Now we’ve got a world where literally, thanks to the Chinese in large part, the solar power industry is to a point where it’s more cost effective to produce power than traditional coal fired generation, for example. So, the whole world has changed, and it sounds like what you’re saying is that the Faraday exchanger becomes almost the router for electricity.

SCOBIE: It is the router for electricity. So, a Faraday grid is the Internet. It’s an emergent order of Faraday exchanges, and other devices. And it’s a dynamically self balancing grid, that is, you used to provide the essential inertial contribution from the generator. And that’s where all the money used to be. But the money’s not there anymore, because we, as you said, the lowest marginal cost for electrons is coming from wind and solar. So, everything’s going to move to the margin, it’s going to move to close to zero cost of primary energy.

But the most important thing is system stability, because the grid has to operate within plus-minus 1 percent at all times, otherwise it overloads and fails. So, all of the expansion of cost that’s going on, you see at the moment a reduction in the wholesale cost of energy on a global basis, and a massive increase in energy cost to consumers. And that’s because you need to have the systems stability. We provide that system stability in the location where the transformer used to be. Just like the router, we go in and occupy that space, and we make the grid the provider of system stability, so the grid becomes agnostic to the nature of supply and demand.

ABERMAN: So this is truly exceptional. It’s revolutionary, it’s going to change the entire business model. I’ve got to ask the question: I’ve seen over the years many people have innovative technologies, are truly changing existing business structure, where the incumbents have zero interest in being changed. You’re here in the States, now you’re hiring up here in D.C. to go after this, why are you going to be able to overcome the inertia, and succeed in changing the electric industry?

SCOBIE: Yeah, that’s exactly the right point. And there’s every reason in the world why the electricity system has been so fundamentally opposed to change through time, not only self-interest, and this is obviously a town that’s full of self-interest at times. But instead, it’s the essential service. If the power goes out, grandma dies. So, it’s a really bad thing. So, insuring power stays on is a primary responsibility. Modernity is a function of our ability to take energy, empower our technology, and pursue our dreams. So, you don’t want to mess with that.
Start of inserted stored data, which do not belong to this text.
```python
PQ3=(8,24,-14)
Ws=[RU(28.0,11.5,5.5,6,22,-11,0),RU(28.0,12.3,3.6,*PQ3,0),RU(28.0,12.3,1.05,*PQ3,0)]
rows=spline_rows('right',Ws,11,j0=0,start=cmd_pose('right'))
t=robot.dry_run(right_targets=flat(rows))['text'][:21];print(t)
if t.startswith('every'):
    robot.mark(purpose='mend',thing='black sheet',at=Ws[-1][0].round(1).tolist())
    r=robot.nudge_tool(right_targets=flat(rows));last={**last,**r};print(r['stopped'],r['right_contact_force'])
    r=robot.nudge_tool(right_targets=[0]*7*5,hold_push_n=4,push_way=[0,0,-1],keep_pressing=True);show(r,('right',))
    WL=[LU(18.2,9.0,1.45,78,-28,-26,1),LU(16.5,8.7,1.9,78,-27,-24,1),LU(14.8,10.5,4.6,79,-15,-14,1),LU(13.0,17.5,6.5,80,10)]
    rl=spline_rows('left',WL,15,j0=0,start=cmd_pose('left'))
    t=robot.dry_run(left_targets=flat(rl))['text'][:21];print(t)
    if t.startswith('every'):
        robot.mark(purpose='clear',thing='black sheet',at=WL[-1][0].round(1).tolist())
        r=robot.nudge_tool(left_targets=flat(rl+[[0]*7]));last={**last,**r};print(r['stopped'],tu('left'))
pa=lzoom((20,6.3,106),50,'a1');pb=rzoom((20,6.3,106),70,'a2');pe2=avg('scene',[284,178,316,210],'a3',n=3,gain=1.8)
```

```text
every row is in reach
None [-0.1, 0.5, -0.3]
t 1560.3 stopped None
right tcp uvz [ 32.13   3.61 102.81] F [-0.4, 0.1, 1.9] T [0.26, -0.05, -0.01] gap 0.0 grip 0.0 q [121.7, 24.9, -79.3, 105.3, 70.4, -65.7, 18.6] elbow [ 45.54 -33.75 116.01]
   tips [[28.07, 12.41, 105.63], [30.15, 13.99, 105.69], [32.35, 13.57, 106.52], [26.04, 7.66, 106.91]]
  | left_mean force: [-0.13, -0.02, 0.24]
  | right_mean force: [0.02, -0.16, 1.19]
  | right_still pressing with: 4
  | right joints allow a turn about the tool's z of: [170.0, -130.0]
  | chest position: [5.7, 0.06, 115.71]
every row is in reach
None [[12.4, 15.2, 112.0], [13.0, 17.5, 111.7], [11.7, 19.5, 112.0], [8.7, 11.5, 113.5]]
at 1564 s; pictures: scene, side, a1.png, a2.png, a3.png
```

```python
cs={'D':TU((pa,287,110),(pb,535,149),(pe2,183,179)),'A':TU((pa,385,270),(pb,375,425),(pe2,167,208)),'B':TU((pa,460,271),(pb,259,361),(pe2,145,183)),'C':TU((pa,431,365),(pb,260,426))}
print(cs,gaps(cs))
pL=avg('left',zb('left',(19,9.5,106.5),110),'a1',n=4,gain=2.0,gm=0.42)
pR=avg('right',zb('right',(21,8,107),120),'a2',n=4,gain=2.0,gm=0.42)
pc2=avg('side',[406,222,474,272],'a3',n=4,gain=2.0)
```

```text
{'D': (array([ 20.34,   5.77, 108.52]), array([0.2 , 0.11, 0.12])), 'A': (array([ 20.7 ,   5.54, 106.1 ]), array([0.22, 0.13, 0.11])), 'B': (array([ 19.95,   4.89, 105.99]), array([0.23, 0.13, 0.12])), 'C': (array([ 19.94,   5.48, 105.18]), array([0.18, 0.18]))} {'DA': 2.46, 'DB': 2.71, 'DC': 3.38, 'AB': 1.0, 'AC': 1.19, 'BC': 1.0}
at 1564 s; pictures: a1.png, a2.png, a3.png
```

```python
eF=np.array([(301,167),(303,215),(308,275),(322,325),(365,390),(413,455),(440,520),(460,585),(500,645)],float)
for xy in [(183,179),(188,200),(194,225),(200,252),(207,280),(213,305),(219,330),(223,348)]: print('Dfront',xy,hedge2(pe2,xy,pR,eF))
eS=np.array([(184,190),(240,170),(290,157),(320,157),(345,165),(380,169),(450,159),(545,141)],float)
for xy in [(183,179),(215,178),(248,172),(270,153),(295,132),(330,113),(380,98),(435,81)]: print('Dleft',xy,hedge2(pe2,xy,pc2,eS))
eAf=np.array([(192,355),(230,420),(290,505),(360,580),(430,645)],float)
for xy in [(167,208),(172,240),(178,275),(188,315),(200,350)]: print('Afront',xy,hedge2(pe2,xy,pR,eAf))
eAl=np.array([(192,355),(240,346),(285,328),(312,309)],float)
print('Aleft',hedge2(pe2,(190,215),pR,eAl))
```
And for 138 years, it’s lifted us out of poverty. That’s really not worth messing with, and right now, what we’re expecting is to be able to decarbonise the system, where you’re digitally injecting energy into a system without any systems stability. So, it’s changing. Legislation’s changing, and the expectations of consumers are changing. And we don’t find resistance from the utilities, particularly the distribution utilities and the transmission utilities. It’s actually generators where we’re going to disrupt massively.

ABERMAN: Before I let you go, you recently announced you’re opening up here, and you want to hire people?

SCOBIE: We’re absolutely hiring. We’re hiring physicists, mathematicians, A.I., data people, engineers, electrical engineers, paralegals, electronic specialists, a whole raft of things. Economists, and a bunch of people. We’re looking for about 100 people right now in the D.C. area.

ABERMAN: Well I have to tell you that this is another great example of, as I’ve often said, if you want to change the world with innovation, this is the place to come. I think the D.C. community is going to be very welcoming to Faraday Grid. And Andrew, congratulations on coming here. We’re looking forward to hearing about your success in the future.

SCOBIE: We look forward to being part of the community, and look forward to catching up with all of your listeners.